In congressional testimony, CIA director Michael Hayden became the first administration official to publicly acknowledge the agency used waterboarding on detainees following the September 11 2001, terrorist attacks.
Waterboarding involves strapping a suspect down and pouring water over his cloth-covered face to create the sensation of drowning. It has been traced back hundreds of years, to the Spanish Inquisition, and is condemned by nations around the world.
"We used it against these three detainees because of the circumstances at the time," Mr Hayden told the Senate Intelligence Committee.
"There was the belief that additional catastrophic attacks against the homeland were inevitable. And we had limited knowledge about al Qaida and its workings. Those two realities have changed."
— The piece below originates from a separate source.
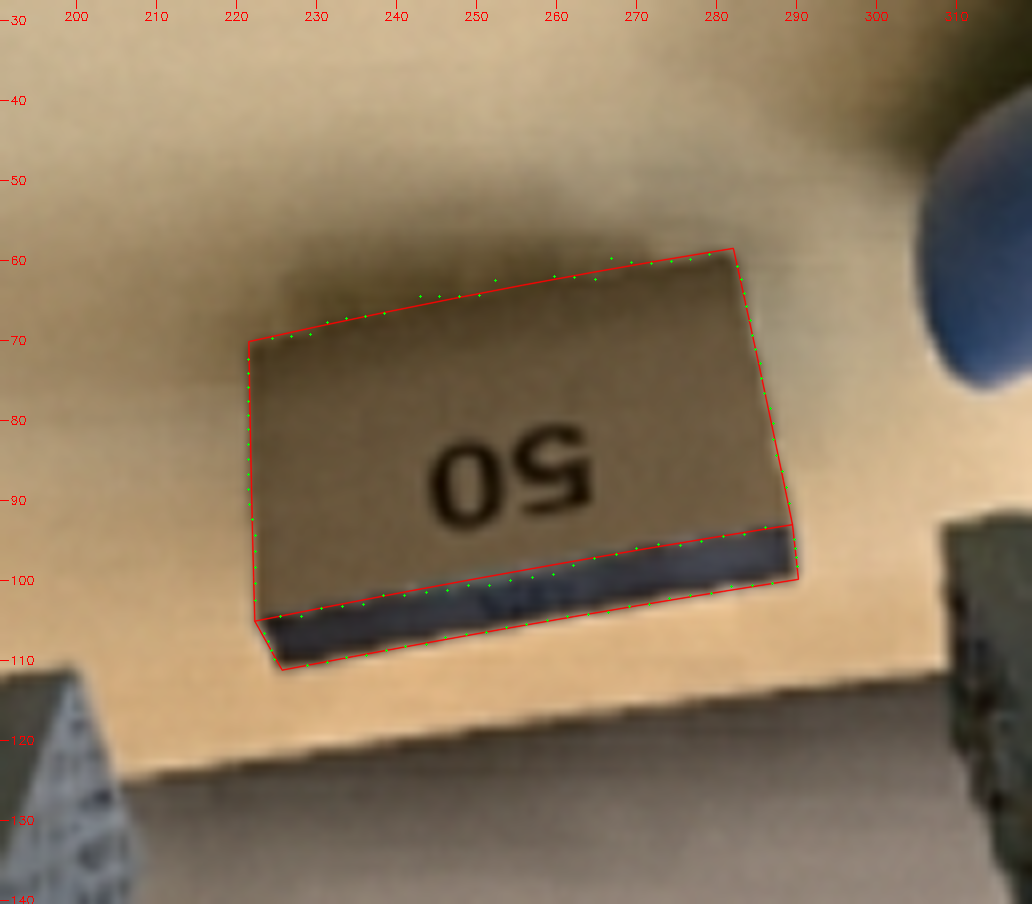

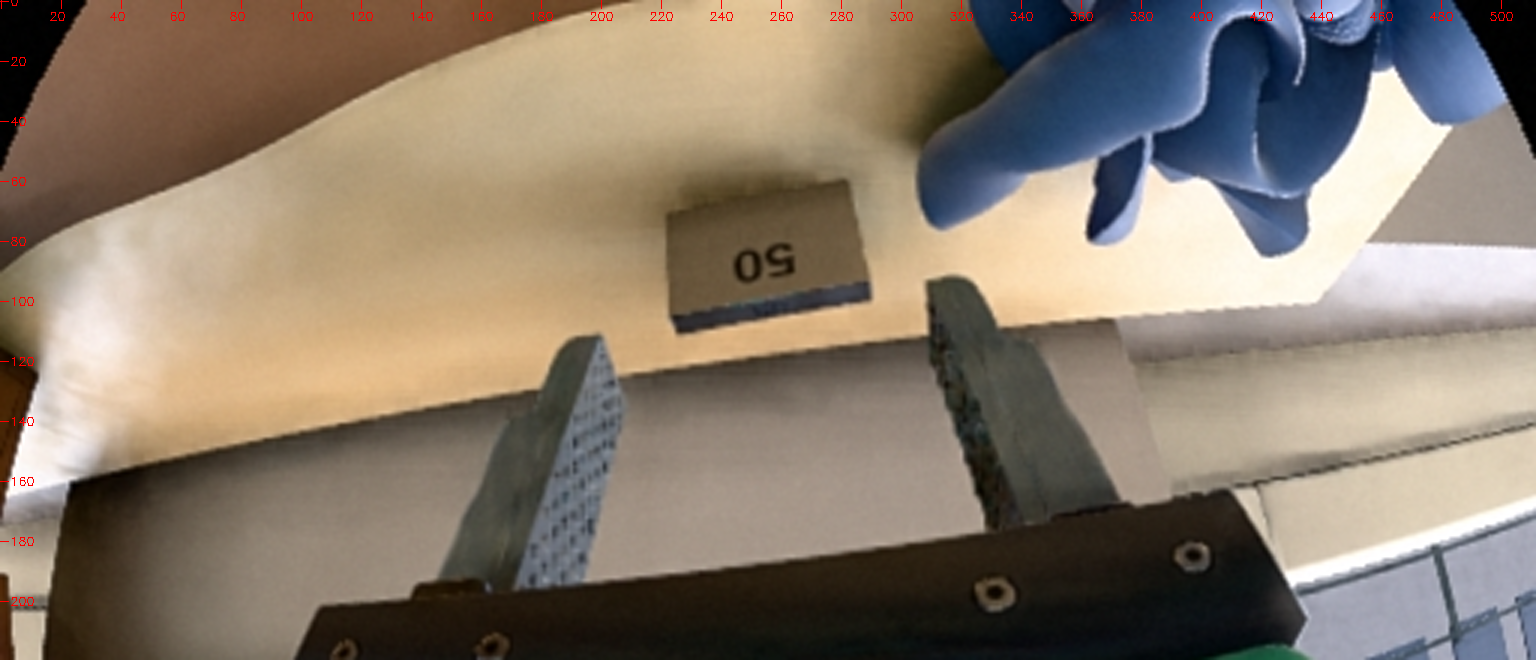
Hayden said Khalid Sheikh Mohammed, Abu Zubayda and Abd al-Rahim al-Nashiri were waterboarded in 2002 and 2003. Mr Hayden banned the technique in 2006, but National Intelligence Director Mike McConnell told senators during the same hearing yesterday that waterboarding remained in the CIA arsenal - so long as it had the specific consent of the president and legal approval of the attorney general.
That prompted Senator Dick Durbin, the Senate's number two Democrat and a member of the Judiciary Committee, to call on the Justice Department to open a criminal inquiry into whether past use of waterboarding broke any law.
The Pentagon has banned its employees from using waterboarding to extract information from detainees and FBI Director Robert Mueller said his investigators did not use coercive tactics in interviewing terror suspects.
Senator Durbin, already frustrated with attorney general Michael Mukasey's refusal last week to define waterboarding as a form of torture - as critics have - said he would block the nomination of the Justice Department's second in command if the criminal inquiry was not opened.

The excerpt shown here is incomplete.